Alia highlighted that Ukum, Logo, Katsina-Ala, Kwande, Guma, and Gwer-West of the state’s 23 LGAs are also now on the red line.

“They grab the land, they chase the people out, and they stay in the land. That’s what’s going on because there are some local governments here, and these people have occupied in the last 15 years.

“These occupied areas serve as bases for repeated attacks. Those are the areas you hear of, constant attacks, because they hit and then they go back into the local government hinterlands.

“The attackers also target food security, with herders in their group destroying stored crops. They would now open the barns, destroy the food, cut the yams and whatever. They cut the guinea corn and maize and throw them to the cows to eat,” Alia explained.

Governor backs community policing

Alia said the attackers swarm the communities on bikes, stressing the need to empower the people to defend themselves.

“The terrorists come not just in their 50s but in hundreds, one, two and three hundred, on motorbikes, one motorbike carrying three or four people.

“That’s a lot of terrorists just cruising in. Armed with sophisticated weapons, they outmatch local defences, including the Benue State Civil Protection Guards, who lack heavy weaponry.

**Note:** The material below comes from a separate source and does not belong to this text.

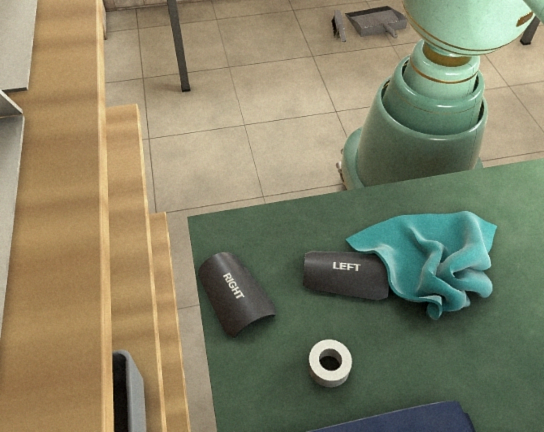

“The civil protection guards are also around, but they don’t carry heavy gadgets. The law does not permit them to do this.”

Alia advocated community policing to counter the threat, citing the overstretched state of security agencies.

“The uniform people alone are overstretched. The locals are telling us, we want to go and protect our turf,” he said, supporting calls for self-defence but cautioning against vigilantism.

The governor urged the Federal Government to establish special security operational bases at the borders and equip the locals.

He said that the state has, on its part, provided 100 vehicles and 600 motorbikes for security agencies, but stressed the need for more federal support, including collaboration with the NSA.